Siobhain no puso nada de su parte para que Maureen pudiera desvestirla. Después de pasarse media hora haciéndole preguntas y halagándola e intentando con grandes esfuerzos quitarle los pantalones, Maureen se rindió y la metió en la cama vestida. Apagó la luz cerró la puerta sin hacer ruido y volvió de puntillas al salón.

Leslie había encendido el televisor y veía las noticias de la noche. En la pantalla apareció la foto de la boda de Douglas y Elsbeth. La habían retocado para ensombrecer al cura y a Elsbeth y destacar la cara de Douglas. La expresión arrogante de su rostro hacía que pareciera una persona pedante y antipática.

– Qué foto más mala -dijo Leslie mientras Maureen se sentaba en el sofá a su lado.

Estaban entrevistando a Carol Brady frente a la puerta de una casa. Estaba pálida y temblaba de rabia. Se quejaba de la incompetencia con la que las fuerzas policiales de Strathclyde estaban llevando la investigación y decía que deberían concentrarse en presentar cargos contra la persona que había asesinado a su hijo.
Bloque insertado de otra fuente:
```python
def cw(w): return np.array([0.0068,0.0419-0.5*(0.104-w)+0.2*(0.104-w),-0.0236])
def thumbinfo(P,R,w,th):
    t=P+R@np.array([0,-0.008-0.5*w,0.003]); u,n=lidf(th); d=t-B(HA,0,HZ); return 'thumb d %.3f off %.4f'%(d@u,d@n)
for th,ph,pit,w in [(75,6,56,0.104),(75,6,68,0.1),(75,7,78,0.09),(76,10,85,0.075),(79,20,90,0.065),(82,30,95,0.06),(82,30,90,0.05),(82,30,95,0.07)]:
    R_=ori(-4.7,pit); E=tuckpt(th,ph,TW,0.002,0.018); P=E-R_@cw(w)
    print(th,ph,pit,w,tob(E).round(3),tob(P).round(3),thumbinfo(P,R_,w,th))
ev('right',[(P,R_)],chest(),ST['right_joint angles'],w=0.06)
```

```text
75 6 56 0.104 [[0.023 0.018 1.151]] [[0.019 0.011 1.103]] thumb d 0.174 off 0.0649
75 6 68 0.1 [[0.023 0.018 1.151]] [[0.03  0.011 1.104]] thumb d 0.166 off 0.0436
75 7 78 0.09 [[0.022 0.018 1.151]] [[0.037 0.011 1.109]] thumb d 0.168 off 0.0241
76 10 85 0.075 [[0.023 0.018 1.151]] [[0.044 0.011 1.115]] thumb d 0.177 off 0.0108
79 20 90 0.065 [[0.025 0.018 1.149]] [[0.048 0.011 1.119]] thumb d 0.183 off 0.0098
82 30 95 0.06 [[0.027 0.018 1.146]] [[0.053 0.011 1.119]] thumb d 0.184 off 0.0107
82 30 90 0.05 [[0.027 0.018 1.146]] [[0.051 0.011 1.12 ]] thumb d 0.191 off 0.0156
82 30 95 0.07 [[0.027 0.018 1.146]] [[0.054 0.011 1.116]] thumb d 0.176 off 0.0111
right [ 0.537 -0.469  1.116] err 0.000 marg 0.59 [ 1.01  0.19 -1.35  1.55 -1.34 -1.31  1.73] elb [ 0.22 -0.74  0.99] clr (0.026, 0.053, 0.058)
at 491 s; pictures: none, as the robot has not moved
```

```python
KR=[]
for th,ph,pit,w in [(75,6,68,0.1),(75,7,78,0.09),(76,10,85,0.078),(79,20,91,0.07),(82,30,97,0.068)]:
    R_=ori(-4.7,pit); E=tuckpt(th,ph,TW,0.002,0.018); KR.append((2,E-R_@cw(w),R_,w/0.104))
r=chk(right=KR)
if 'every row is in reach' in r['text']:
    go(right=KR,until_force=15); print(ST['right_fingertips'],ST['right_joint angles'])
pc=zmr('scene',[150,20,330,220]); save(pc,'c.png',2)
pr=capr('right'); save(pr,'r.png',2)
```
Ellos sabían quién era y ella también. Pronunció un discurso que tenía preparado sobre las consecuencias desastrosas de los programas de reinserción social y del peligro que entrañaban, no sólo para los ciudadanos sino también para aquellas personas que habían sido reintegradas en la sociedad y que no eran capaces de adaptarse. Cualquiera que estuviera familiarizado con el caso captaría que Brady sugería que lo había hecho Maureen.

Leslie se inclinó hacia adelante y apagó el televisor.

– No tienes suerte, Mauri -dijo.

– ¿Te importa si nos quedamos a pasar la noche? -le preguntó Maureen-. Quiero estar aquí por la mañana por si sigue igual.

– No -dijo Leslie-. No me importa.

Sacaron los cojines del sofá y de los sillones y se hicieron con ellos una cama en el suelo. Leslie apagó la luz y se dispusieron a dormir en el salón. Había corriente. Maureen dejó el busca de la policía a su lado en el suelo y lo tocó cuando se tumbó para asegurarse de que lo tenía al alcance de la mano.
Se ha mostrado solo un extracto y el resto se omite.